Esperávamos que esta primavera o nosso presidente Poroshenko devolvesse as ajudas sociais para as pessoas que vivem perto de Chernobil, para os liquidadores, as crianças, todos, mas depois disse-se que não. Assim, estamos sozinhos, sozinhos com os nossos problemas, com as nossas doenças, com a nossa comida contaminada, a nossa terra contaminada e a nossa situação económica.

Para mim, que sou política na minha região desde o passado outono, o pior é que as pessoas já não têm confiança nos políticos, e é muito difícil devolver-lhes a confiança e fazer algo com o que temos. 

Agora, algumas das milhares de pessoas que foram deslocadas estão a começar a voltar à zona de exclusão, pese embora os níveis de radiação continuarem muito elevados. Porquê?

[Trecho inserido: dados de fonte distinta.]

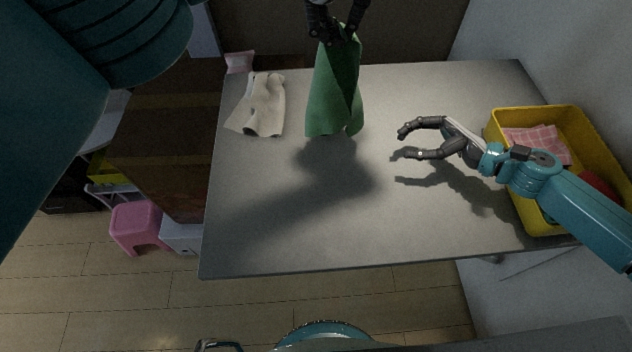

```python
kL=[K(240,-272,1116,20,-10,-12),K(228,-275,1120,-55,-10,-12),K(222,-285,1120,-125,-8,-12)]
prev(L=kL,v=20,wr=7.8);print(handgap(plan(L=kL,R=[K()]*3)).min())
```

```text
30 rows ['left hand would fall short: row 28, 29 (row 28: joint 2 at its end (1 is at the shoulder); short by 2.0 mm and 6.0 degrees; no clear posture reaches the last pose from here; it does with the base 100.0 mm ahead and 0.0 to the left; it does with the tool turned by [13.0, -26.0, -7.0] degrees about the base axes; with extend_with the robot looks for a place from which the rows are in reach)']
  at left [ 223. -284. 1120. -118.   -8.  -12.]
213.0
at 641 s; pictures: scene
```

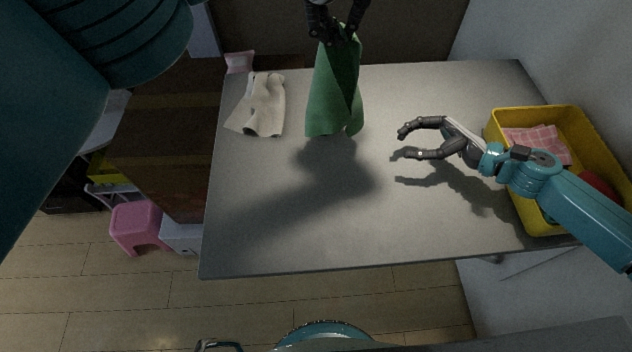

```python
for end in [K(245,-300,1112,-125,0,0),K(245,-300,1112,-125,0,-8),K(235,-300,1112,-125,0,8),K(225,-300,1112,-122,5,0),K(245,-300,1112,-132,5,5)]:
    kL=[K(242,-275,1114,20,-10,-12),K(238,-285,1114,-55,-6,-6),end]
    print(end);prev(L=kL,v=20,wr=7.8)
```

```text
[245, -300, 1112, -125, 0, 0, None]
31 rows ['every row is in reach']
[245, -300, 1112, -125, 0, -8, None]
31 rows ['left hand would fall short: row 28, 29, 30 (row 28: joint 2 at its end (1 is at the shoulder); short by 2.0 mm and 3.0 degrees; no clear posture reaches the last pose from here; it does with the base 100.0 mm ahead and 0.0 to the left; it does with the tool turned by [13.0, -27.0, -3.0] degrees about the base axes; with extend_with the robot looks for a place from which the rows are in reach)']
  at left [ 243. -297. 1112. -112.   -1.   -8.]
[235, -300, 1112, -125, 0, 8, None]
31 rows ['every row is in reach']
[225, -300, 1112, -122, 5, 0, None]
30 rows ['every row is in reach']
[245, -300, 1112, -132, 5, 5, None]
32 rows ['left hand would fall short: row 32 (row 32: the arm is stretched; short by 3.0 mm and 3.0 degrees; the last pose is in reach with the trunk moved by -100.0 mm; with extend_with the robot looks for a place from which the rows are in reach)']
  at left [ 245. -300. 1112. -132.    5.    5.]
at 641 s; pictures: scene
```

Quando evacuaram as pessoas construíram as novas casas muito depressa. Se antes as famílias viviam sozinhas, passaram a ter que conviver com mais quatro e as casas não eram boas. Pensionistas ou pessoas que não tinham capacidade para arranjar casa, preferiram voltar, preferem viver na sua casa e viverem o tempo que conseguirem. Mas a maioria destas pessoas são sobretudo pensionistas

Apesar de ter sido vítima do acidente nuclear mais grave da história, não ficou espantada com Fukushima?

Quando ouço que a energia nuclear não tem efeitos maus, que é barata e limpa só quero gritar: o que vale mais? A vida, o futuro, a terra, as crianças... Ou energia barata?

Quando ouvi a notícia de Fukushima, 25 anos depois, temi pessoas, mas pensei que, ao ser no Japão, seria diferente, que não teriam tantos efeitos como nós. Fukushima significa outro erro, noutra civilização, noutra mentalidade… Diz-se que foi culpa da natureza. Nós éramos soviéticos e o erro foi humano. Mas, o que é que vamos fazer? Esperar por outro erro? Sou professora e costumo explicar às crianças que quando cometemos erros é para aprender alguma coisa, mas os adultos cometem um erro, outro erro e não aprendemos. Veremos os efeitos. Eu quero que vocês façam de tudo para não cometermos mais erros.